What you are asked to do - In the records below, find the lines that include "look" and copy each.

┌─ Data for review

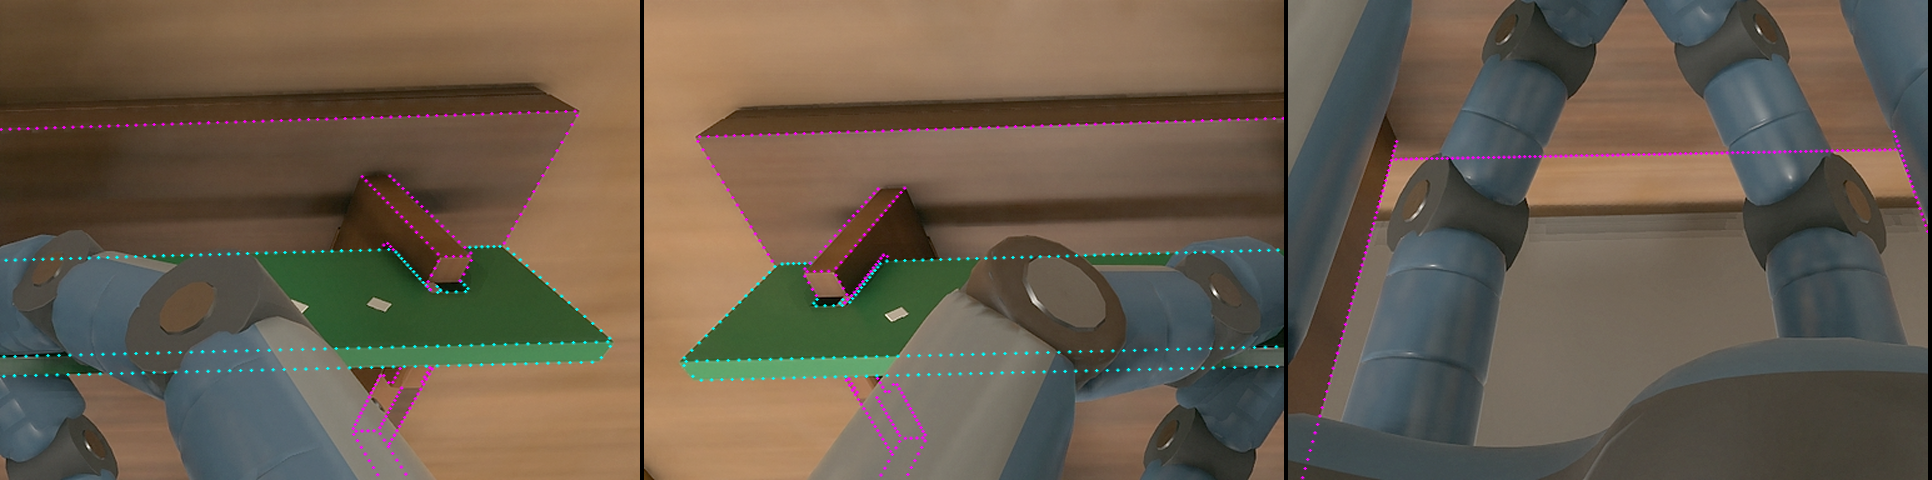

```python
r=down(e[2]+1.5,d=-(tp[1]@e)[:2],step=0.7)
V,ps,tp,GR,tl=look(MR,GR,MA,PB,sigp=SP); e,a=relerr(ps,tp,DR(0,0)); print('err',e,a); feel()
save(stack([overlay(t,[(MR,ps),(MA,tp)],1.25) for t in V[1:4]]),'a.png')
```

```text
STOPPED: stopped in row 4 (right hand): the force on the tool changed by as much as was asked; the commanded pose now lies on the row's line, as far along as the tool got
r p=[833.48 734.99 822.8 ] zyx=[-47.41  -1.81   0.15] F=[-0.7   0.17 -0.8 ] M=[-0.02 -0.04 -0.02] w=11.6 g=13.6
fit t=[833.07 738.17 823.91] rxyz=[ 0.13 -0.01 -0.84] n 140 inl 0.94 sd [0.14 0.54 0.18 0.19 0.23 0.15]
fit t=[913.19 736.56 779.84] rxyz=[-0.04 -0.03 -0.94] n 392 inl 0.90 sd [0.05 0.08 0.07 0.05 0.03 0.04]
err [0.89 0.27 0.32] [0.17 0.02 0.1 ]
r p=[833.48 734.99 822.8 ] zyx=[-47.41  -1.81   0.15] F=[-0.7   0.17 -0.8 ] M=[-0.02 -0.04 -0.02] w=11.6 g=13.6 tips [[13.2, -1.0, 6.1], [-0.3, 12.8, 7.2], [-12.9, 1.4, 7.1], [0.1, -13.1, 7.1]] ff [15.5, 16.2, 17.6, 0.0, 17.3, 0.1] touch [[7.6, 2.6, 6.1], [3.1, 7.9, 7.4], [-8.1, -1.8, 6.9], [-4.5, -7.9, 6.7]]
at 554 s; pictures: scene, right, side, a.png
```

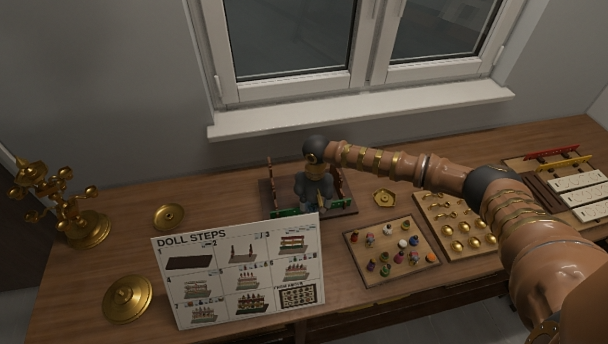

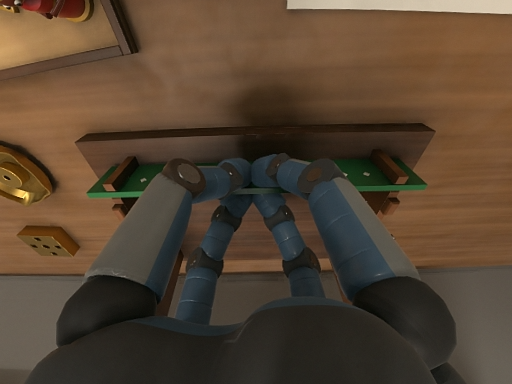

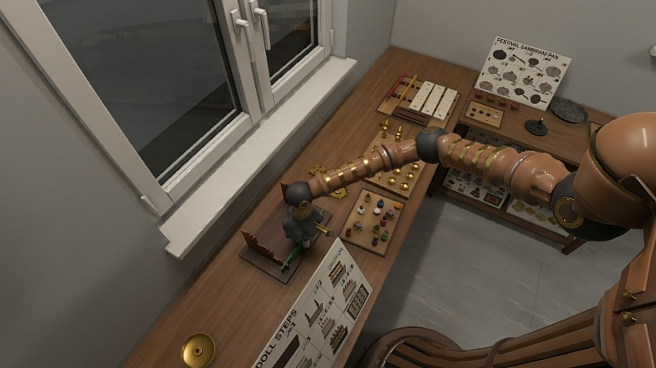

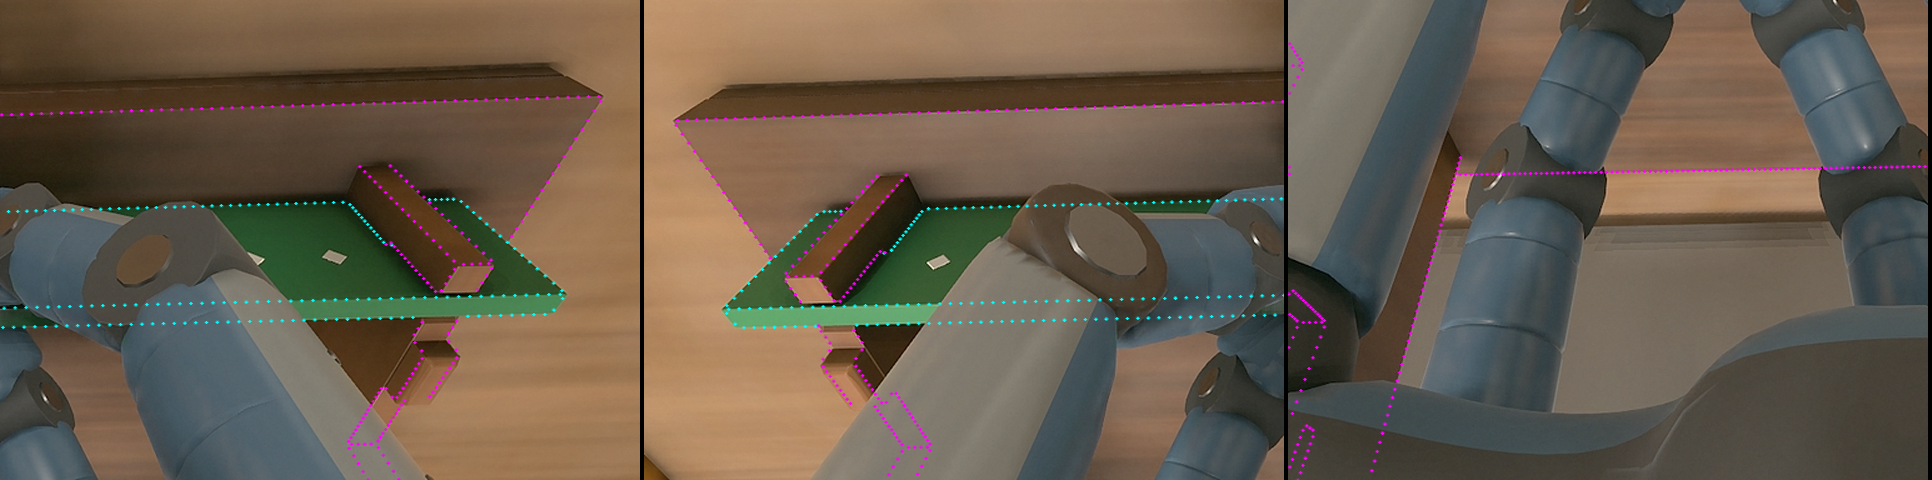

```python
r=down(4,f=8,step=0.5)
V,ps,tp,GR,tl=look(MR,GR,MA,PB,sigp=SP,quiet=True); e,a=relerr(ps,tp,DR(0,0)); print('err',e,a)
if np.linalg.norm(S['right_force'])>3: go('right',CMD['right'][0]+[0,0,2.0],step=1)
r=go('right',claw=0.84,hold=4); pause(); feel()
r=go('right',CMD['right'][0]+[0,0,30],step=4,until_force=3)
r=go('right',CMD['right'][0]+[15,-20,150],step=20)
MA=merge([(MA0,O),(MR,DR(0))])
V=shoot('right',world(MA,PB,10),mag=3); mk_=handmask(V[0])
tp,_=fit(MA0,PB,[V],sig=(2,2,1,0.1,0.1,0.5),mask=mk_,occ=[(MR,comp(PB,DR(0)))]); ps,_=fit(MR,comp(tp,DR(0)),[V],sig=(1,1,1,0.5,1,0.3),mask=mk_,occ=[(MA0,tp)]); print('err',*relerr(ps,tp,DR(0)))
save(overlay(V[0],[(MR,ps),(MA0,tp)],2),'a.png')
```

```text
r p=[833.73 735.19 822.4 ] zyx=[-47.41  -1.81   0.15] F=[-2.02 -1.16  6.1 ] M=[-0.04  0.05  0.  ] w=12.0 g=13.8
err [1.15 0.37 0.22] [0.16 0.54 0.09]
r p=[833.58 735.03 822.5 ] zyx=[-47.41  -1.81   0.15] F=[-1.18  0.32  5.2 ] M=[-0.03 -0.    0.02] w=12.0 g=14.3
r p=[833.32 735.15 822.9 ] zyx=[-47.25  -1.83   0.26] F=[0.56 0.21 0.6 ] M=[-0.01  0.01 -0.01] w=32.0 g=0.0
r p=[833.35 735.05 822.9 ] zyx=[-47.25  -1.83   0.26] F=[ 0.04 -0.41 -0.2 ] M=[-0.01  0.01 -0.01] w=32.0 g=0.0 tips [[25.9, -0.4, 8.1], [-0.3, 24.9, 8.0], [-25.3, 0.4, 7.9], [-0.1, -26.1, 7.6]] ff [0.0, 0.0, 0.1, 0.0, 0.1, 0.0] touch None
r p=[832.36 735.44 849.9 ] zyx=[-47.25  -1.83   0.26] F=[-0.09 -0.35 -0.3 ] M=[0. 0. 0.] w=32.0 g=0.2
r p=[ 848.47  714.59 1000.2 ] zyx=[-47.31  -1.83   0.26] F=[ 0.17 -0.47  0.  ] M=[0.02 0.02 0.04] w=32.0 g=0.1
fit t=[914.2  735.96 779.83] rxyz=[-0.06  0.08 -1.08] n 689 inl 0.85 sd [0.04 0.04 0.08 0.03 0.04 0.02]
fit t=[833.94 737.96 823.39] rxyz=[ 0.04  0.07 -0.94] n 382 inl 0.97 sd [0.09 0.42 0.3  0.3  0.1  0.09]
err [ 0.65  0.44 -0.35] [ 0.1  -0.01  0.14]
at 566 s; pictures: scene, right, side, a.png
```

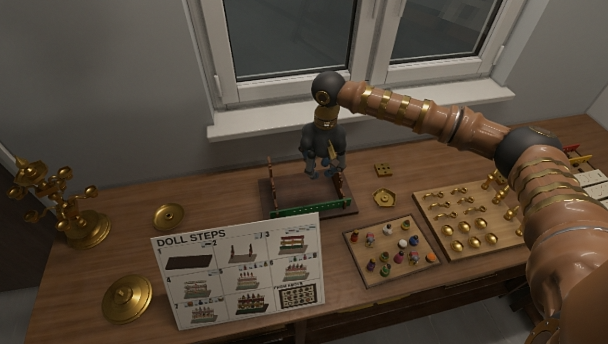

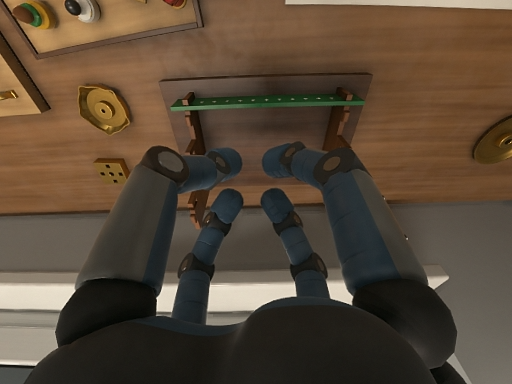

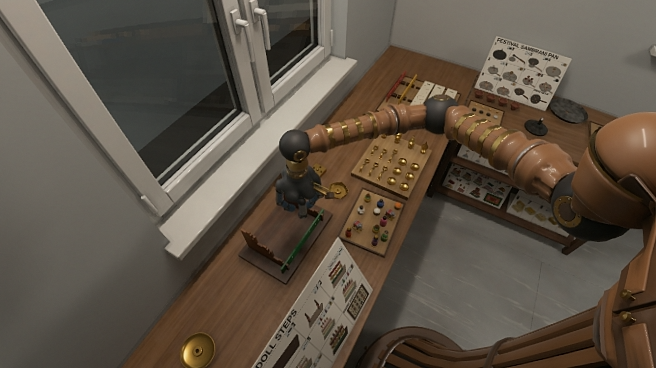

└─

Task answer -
V,ps,tp,GR,tl=look(MR,GR,MA,PB,sigp=SP); e,a=relerr(ps,tp,DR(0,0)); print('err',e,a); feel()
V,ps,tp,GR,tl=look(MR,GR,MA,PB,sigp=SP,quiet=True); e,a=relerr(ps,tp,DR(0,0)); print('err',e,a)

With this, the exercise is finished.